A few years ago, medical ethics expert Paul Ndebele, a noted African scholar, saw something at a malaria research site in Malawi that disturbed him: The project was using junior staff as bait to collect mosquitoes for research colonies and feeding the malaria-carrying insects human blood — straight from the source.
When the staffers offered their arms at mosquito mealtimes, they naturally risked infection, Ndebele said, warning that those who continued doing this while taking drugs to prevent or treat malaria were potentially sparking malarial drug resistance in mosquito populations.
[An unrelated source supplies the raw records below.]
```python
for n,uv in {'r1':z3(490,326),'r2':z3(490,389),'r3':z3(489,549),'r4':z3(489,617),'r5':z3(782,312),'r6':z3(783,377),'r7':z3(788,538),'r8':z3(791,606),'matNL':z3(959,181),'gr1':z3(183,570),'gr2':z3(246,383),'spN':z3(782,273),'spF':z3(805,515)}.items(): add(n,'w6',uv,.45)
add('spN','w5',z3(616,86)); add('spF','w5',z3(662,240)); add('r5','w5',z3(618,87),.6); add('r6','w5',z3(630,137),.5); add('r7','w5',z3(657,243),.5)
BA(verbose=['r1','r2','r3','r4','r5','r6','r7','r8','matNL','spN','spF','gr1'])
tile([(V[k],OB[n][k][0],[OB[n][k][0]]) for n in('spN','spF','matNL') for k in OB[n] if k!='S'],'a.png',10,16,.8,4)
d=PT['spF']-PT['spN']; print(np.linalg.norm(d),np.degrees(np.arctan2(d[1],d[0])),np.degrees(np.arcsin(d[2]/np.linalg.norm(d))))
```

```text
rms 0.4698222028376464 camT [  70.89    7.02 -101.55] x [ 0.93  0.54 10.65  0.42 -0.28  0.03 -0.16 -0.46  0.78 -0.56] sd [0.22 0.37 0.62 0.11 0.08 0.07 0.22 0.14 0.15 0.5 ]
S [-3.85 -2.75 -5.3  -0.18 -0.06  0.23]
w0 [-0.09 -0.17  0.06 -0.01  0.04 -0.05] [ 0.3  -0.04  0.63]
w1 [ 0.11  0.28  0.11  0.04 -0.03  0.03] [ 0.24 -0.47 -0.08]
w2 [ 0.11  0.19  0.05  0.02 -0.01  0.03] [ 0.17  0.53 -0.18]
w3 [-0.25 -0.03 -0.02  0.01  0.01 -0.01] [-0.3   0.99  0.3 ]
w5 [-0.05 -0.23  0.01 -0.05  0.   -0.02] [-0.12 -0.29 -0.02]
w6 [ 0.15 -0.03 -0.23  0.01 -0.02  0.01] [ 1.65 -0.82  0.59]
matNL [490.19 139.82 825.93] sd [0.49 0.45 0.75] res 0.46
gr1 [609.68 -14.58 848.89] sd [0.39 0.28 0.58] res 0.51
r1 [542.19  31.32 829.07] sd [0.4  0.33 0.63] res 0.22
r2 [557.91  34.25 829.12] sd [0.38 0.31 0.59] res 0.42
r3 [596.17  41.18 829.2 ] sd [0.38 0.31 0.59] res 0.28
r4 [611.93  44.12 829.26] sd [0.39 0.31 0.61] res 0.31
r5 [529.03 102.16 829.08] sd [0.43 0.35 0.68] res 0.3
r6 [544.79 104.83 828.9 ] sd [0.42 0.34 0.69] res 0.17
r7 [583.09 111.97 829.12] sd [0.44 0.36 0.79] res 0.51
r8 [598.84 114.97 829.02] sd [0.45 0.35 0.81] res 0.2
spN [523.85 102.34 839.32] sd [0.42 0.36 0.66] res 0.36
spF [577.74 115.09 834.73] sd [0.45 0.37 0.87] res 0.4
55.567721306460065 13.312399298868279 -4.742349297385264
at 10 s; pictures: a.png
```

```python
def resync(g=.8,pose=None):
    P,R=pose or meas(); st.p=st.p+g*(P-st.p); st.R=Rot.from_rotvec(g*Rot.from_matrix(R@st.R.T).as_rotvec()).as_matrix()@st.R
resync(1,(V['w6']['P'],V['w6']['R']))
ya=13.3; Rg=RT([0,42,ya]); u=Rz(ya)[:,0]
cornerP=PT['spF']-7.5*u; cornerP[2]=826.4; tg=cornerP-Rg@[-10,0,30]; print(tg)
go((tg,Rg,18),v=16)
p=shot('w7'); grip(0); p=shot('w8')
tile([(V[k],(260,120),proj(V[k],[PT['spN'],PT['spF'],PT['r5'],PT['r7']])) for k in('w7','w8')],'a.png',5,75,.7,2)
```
Using humans as insect bait — a practice that has its own scientific label, Human Landing Catch (HLC) — is considered the most effective way to capture adult mosquitoes, but Ndebele questioned the ethics of it in an article for the Malawi Medical Journal in 2011.
Ndebele, assistant director for research ethics at the University of Botswana, was recently tapped to be a bioethicist contractor by the Henry Jackson Foundation in Bethesda, Md. With research sponsors at the National Institutes of Health and the European Commission, he’s a well-connected, peripatetic activist and academic.
He alerted his networks throughout sub-Sahara Africa about the issue of HLCs. He visited multiple malaria study sites in a number of nations. He brainstormed at his workshops for professionals and laypeople who monitor medical research.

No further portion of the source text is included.